三笘薫の1ミリは感動を呼ぶも…オフサイド判定の10センチは必要か【VAR判定の「裏側」最前線】(3)の画像
ライン上ギリギリのボールでアシストし、日本中を感動させた三笘薫。三笘の1ミリとして語り継がれている。撮影/渡辺航滋(Sony α-1)

 サッカーの世界でも、テクノロジーの活用が広がっている。ビデオ・アシスタント・レフェリー(VAR)も身近になってきたが、まだ分かりにくい部分も多い。今回、サッカージャーナリスト後藤健生が、VARの裏側を取材した。

■難しいオフサイドの判定

 作業に時間がかかるのが、オフサイドの判定だ。

 昨シーズンから、Jリーグでもいわゆる「3Dライン」が導入された。サッカーでは守備側の後方から2人目の選手がオフサイド・ラインとなる。

 アイスホッケーではオフサイド・ラインは氷に赤や青のラインで表示されており、ラインが動くことはない。また、ラグビーのオフサイド・ラインはボールの位置だから、サッカーよりも判断しやすい。

 だが、サッカーでは最後尾のDF(通常、GKが最もゴールラインに近い位置にいるので)の体の最も後方(ゴールラインに近い)がオフサイド・ラインになる。DFが横に何人も並んでいる場合、まずどの選手が最もゴールラインに近い位置にいるかを判断しなければならないし、その選手の最も後方にあるのが足であれば簡単なのだが、腰だったり腕だったり、空中にある部位だと、そこから地面に垂直に下ろして、そこにラインを引く。
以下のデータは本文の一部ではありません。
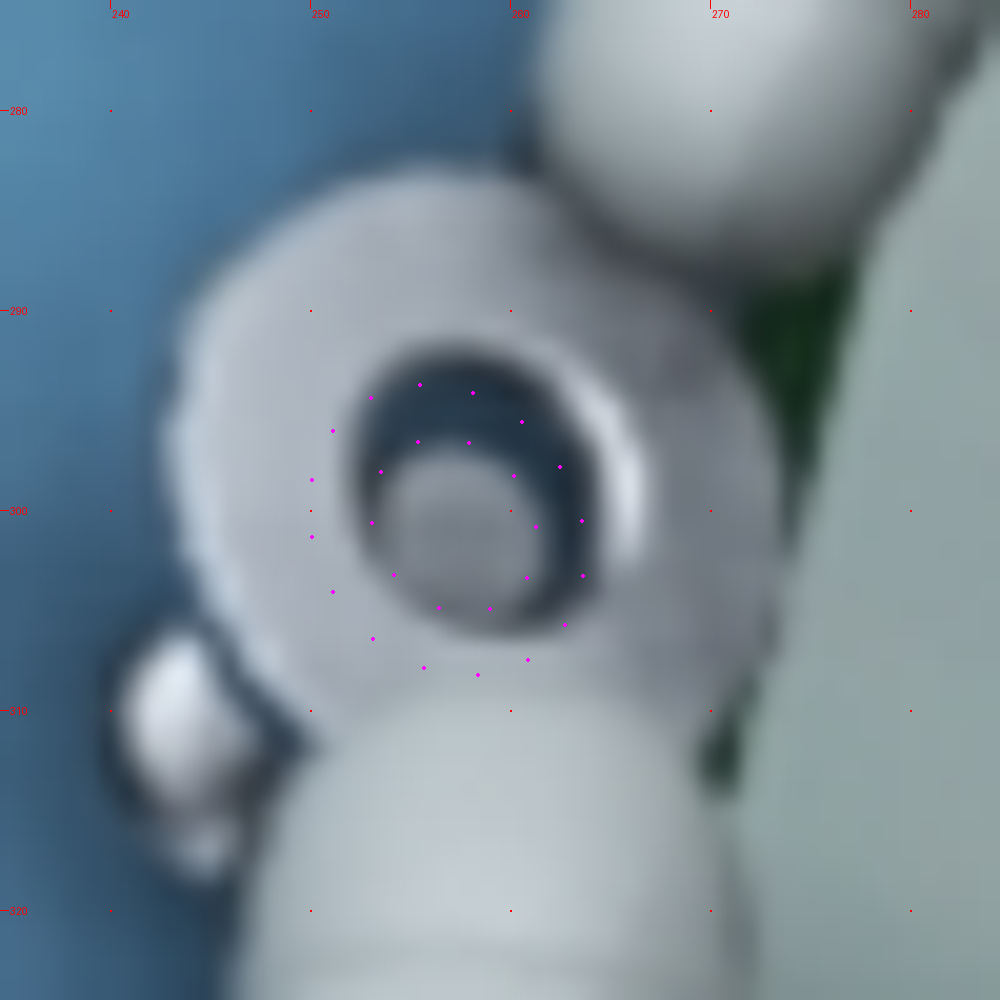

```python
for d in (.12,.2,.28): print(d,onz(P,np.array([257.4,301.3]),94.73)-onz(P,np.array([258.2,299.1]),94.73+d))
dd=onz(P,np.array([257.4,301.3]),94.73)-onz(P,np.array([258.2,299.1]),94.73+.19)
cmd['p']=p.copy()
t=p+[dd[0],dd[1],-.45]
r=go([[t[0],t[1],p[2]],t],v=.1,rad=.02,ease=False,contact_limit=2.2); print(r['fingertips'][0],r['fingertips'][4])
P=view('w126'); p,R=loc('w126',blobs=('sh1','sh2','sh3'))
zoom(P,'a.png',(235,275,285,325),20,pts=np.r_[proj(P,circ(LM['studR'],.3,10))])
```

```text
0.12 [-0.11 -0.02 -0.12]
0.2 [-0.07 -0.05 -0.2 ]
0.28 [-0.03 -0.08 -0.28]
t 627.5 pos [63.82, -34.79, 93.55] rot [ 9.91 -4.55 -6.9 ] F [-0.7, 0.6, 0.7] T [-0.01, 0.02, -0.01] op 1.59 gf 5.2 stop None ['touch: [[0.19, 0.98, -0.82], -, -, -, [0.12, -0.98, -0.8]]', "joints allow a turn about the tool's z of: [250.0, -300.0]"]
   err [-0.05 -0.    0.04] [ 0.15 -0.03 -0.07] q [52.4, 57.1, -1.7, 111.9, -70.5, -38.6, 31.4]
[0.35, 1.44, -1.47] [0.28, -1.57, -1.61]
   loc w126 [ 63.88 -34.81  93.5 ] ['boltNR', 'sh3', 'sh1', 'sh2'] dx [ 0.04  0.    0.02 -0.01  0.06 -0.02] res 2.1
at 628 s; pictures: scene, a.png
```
 そして、攻撃側の選手の体の一部がそのラインを越えているかどうかを、別のラインを引いて決定するのだ。

 この作業に時間がかかる。それが、VARに時間がかかり、アディショナルタイムが長時間化する最大の原因なのだ。

 この難しい作業を行い、正確さとスピードを両立させるために、審判員はこの難しいトレーニングを続けているのだ。